Infectivity of virus stocks was measured using a fluorescence-activated cell sorter (FACS)-based assay, as described previously (22). Briefly, Vero cells were fixed in ice-cold 75% ethanol for 0.5 h and stained with NS1 protein-specific monoclonal antibody (MAb), 4G4 (6), followed with fluorescein isothiocyanate (FITC)-conjugated anti-mouse Ig; C6/36 cells were fixed in 2% paraformaldehyde-phosphate-buffered saline (PBS) for 0.5 h on ice, permeabilized in 0.5% saponin-PBS for 10 min at room temperature, and stained as described above. Dose response in the FACS assay was examined using 3-fold serially diluted virus samples for infection: linearity was observed between 3% and 40% infection rates, while at higher virus doses the infection rates achieved underestimated virus infectivity.

Specific infectivity determinations.

Virus released from infected C6/36 cells (multiplicity of infection [MOI] of ∼0.1) was collected between 70 and 72 h p.i. in fresh growth medium, which was added to the infected monolayers following two washes with medium, and cellular debris was removed by centrifugation (8,000 × g, 5 min).
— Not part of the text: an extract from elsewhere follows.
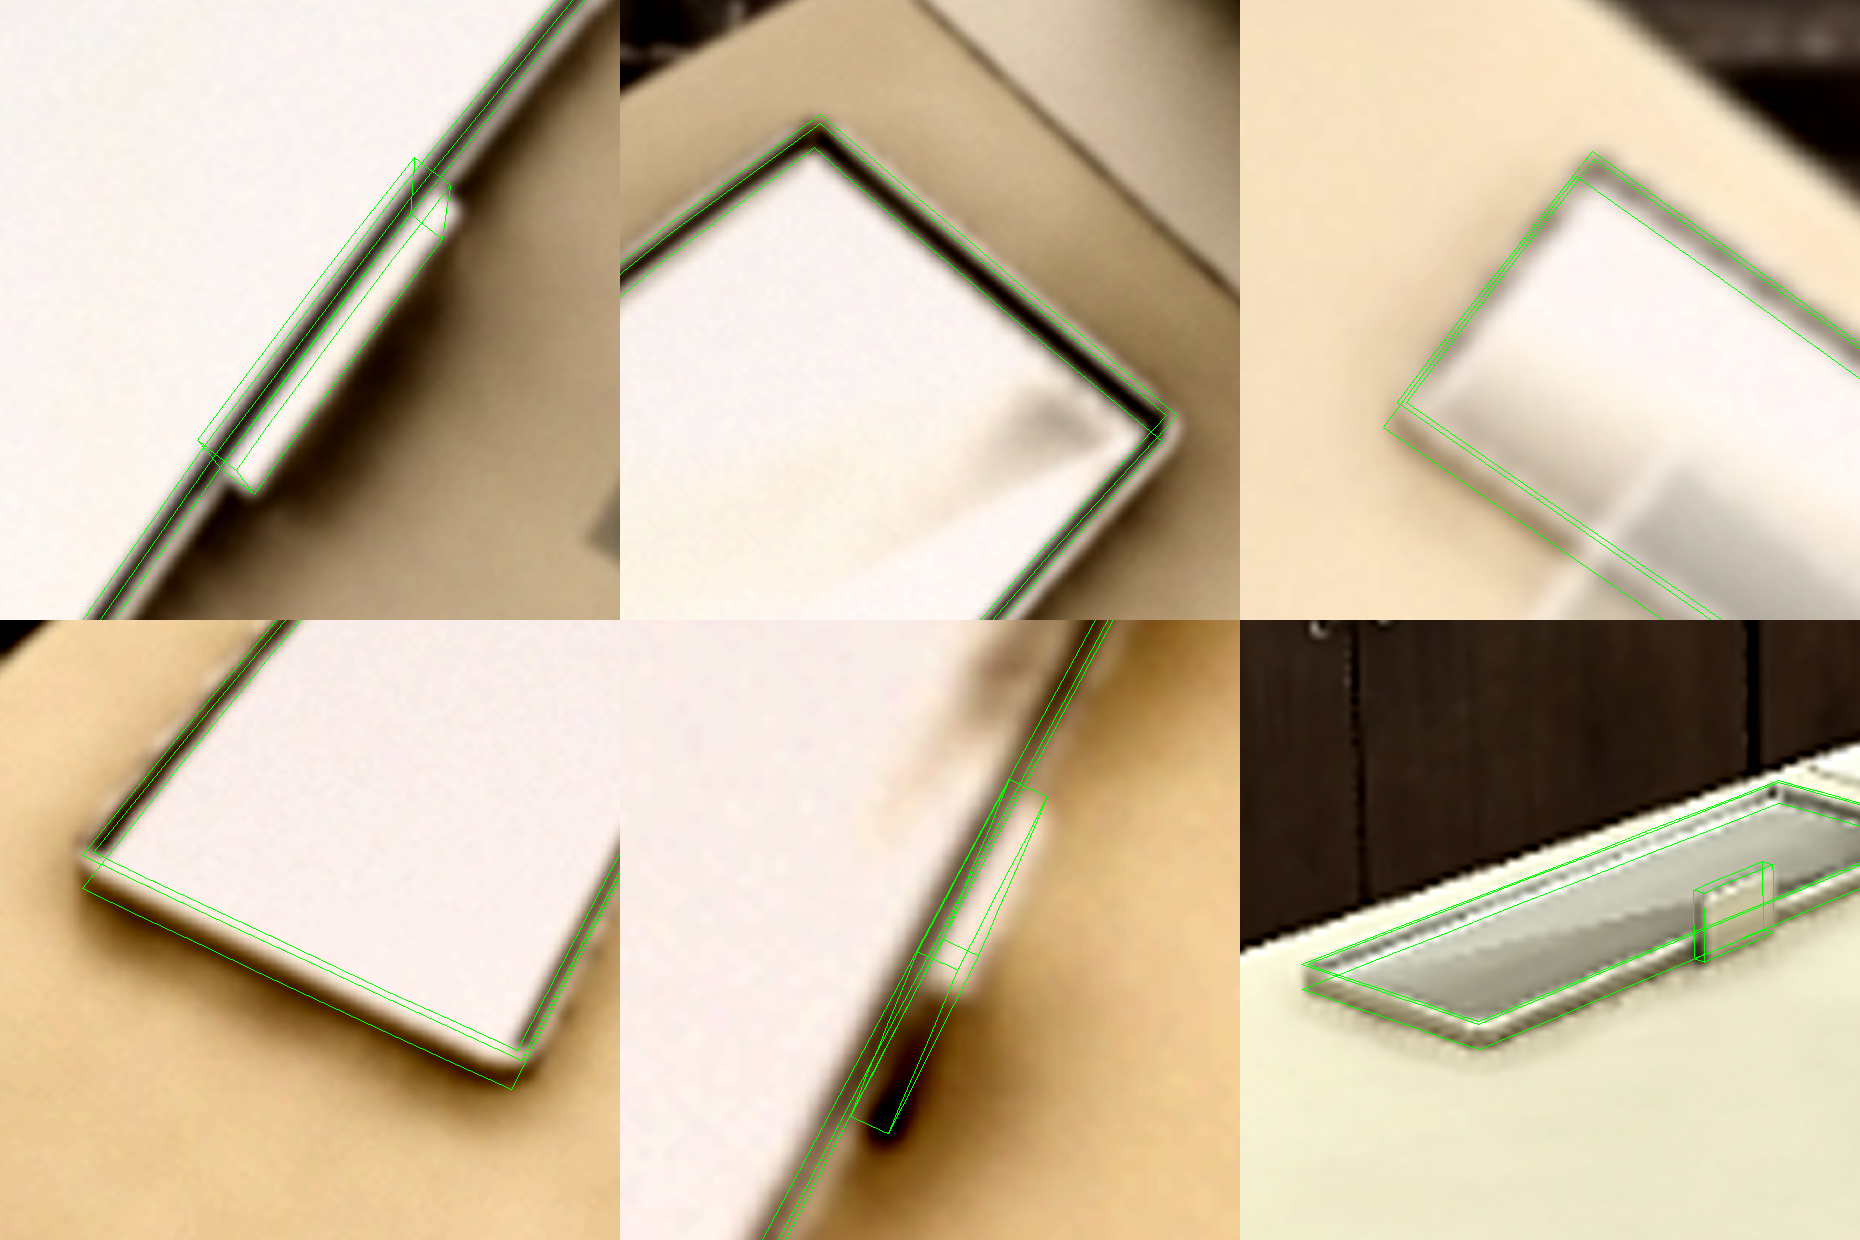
Infectivity for Vero cells was determined by plaque assay; 50% tissue culture infective dose (TCID50) assays using C6/36 cells were performed by infecting monolayers in 96-well trays (1 × 104 cells/well) using serially diluted virus (8 wells per dilution). Cells were incubated for 5 days and fixed in acetone-methanol (1:1 [vol/vol]), and enzyme-linked immunosorbent assay (ELISAs) were performed using an NS1 protein-specific MAb, 4G4 (6), for detection of virus-infected cells, as described previously (27). Virion RNA content in 2-h virus release stocks was determined by real-time RT-PCR following treatment of virus stocks with RNase (see below).

Real-time RT/PCR.

Infected culture supernatants (100 μl) were treated with RNase (20 μg/ml, 30 min at 37°C), and virion RNA was extracted using Trizol (Invitrogen) for quantitation of viral genome copy numbers by qRT-PCR (20, 24). A plus-strand DENV-2 RNA standard was generated from XbaI-linearized pDVWS601 infectious clone DNA, using T7 RNA polymerase and a trace amount of [3H]UTP for determination of the yield of RNA transcript (39). The RNA standard was treated with DNase I (Roche), purified, and resuspended in water as described previously (20). Serial dilutions of the in vitro-transcribed DENV-2 RNA were performed to yield standards of 106, 105, 104, and 103 RNA copies/μl. Reverse transcription was performed at 43°C for 90 min in a 10-μl mixture containing 2 μl sample RNA, Expand reverse transcriptase (Roche), RNase inhibitor (Invitrogen), 10 mM deoxynucleoside triphosphate (dNTP), 10 pmol downstream primer (5′-AGC GTC TCT CCT ATG TTG CCA GTT −3′), 10 mM dithiothreitol and the manufacturer's recommended buffer conditions. Real-time PCR was performed using IQSybr qPCR mixtures (Bio-Rad) and 0.2 nM downstream and upstream primers (5′-GGG AAG GAA ATC CAG GGA GGT T −3′) under cycling conditions of 95°C for 3 min for 1 cycle and 95°C for 30 s, 63°C for 30 s, and 72° for 60 s using 40 cycles. Each RNA sample was tested in duplicate, and virion RNA content was determined by extrapolation from the standard curve generated within each experiment.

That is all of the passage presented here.